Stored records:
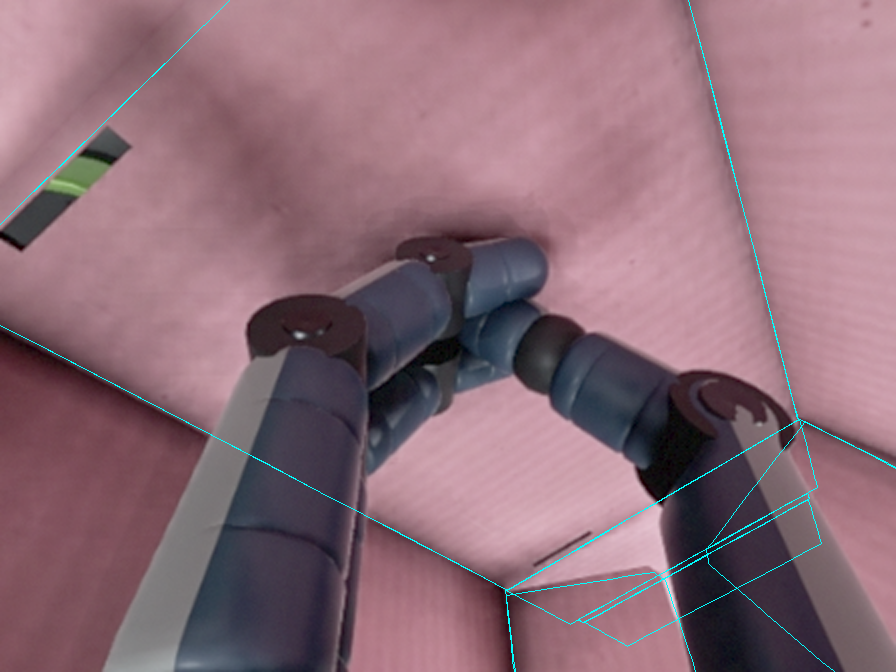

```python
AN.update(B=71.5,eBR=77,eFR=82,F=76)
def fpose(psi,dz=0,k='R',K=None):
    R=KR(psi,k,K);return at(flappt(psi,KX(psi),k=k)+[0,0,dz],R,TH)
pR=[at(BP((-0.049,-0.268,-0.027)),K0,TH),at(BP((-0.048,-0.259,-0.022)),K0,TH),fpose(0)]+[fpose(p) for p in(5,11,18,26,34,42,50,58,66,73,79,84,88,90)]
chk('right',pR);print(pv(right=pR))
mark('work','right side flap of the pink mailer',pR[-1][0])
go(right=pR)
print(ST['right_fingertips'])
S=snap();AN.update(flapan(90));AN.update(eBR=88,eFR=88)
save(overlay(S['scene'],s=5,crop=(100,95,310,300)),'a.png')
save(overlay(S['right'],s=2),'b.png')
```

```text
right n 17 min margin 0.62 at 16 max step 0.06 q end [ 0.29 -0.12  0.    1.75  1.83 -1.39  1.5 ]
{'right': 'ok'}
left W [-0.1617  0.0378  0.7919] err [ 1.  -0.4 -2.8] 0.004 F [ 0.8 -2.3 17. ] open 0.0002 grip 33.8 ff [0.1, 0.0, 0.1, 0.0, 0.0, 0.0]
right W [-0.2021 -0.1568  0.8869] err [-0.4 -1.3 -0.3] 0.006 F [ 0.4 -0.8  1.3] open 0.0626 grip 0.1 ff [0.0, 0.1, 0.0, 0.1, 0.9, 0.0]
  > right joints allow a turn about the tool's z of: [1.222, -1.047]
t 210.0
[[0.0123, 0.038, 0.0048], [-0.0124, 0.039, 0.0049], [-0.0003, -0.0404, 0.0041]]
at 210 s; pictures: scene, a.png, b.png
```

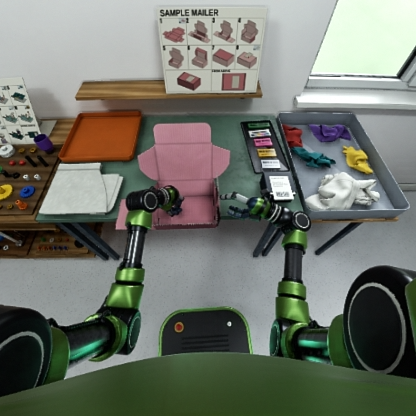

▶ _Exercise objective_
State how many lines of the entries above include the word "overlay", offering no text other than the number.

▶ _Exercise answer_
2